Than I tried to imagine an XSLT for this and here my fantasy failed
me.
So for example how would you transform any of the actual problematic
bits you listed above?
Yes, my feeling too ... I would expect that producing archives in a
new gnustep specific format and trying to use xslt to convert between
that and macos-x format would be a *LOT* more work than just using the
macos-x format to start with.
It occurs to me that it may not be obvious why this is so ...
If we want macosx compatibility at the end of the day, we have to
reverse engineer the macosx format in order to understand it. This
work is required irrespective of the format we use.
So what we are concerned with is how we translate between situations
where the classes in macosx are not the same as the classes in gnustep,
and we have to perform some complex mapping between them.

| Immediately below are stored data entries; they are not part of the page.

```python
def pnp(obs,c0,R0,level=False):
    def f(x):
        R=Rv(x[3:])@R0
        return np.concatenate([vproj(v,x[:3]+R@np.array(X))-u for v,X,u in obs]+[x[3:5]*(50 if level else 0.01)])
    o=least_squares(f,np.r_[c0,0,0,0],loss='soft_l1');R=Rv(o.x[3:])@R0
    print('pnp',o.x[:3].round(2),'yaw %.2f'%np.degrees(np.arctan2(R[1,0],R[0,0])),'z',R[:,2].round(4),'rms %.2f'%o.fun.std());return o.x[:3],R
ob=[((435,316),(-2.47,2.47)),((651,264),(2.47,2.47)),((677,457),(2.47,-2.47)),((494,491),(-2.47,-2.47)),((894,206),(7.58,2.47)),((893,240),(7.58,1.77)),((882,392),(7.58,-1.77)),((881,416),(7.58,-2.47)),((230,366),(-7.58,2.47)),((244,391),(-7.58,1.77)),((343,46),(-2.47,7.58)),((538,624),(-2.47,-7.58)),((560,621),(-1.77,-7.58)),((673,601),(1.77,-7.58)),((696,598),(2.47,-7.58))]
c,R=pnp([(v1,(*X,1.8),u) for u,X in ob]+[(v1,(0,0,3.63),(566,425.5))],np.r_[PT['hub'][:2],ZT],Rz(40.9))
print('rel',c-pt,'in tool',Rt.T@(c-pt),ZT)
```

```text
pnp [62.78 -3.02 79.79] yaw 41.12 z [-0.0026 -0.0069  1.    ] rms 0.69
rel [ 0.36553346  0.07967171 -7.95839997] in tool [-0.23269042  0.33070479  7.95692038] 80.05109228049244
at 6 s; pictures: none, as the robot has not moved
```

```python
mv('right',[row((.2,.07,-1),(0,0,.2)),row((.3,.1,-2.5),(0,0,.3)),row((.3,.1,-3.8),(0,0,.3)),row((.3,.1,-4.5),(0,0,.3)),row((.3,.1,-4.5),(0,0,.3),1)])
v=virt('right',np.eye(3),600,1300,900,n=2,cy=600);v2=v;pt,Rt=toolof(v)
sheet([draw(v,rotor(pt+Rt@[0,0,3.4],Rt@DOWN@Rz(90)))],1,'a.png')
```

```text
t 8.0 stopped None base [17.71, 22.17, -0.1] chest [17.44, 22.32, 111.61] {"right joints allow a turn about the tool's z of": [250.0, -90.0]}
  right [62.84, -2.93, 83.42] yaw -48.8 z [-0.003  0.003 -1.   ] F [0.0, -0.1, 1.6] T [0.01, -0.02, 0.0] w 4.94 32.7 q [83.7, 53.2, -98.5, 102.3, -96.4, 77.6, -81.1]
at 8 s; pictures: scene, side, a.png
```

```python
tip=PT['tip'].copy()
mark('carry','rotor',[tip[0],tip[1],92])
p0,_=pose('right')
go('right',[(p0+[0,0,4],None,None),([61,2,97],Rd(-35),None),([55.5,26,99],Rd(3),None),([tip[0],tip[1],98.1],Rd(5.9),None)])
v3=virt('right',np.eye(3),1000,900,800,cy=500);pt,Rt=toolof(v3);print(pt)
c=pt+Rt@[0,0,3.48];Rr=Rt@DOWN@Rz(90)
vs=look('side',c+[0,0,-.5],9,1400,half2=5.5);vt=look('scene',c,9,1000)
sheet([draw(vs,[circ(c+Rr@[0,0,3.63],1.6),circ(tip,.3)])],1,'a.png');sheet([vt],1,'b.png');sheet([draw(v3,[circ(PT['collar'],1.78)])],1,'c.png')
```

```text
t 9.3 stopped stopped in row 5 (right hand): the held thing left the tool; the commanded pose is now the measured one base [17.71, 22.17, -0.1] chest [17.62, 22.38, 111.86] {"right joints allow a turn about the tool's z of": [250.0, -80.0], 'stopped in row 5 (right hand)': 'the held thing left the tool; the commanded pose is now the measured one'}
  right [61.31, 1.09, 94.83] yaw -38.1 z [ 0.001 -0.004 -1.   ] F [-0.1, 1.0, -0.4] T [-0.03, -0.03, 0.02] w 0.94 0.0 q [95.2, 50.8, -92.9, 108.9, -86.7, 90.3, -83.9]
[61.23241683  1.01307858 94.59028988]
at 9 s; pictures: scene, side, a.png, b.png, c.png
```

While xslt is very good for performing translations on simple xml
element hierarchies, Objective-C is a much more powerful language and
can more easily cope with complex situations ... not to mention that
anyone writing this code *must* understand the objc classes in order to
know what the translation should be, and so will be familiar with using
objc (probably much more so than with xst|).
Also, the macosx archive format (as xml) is not designed for easy
translation using xslt (it's an xml representation of a binary
serialization of a property list) ... so while we could design a
gnustep format to be easily handled by xslt, the translation would
still be horribly complex.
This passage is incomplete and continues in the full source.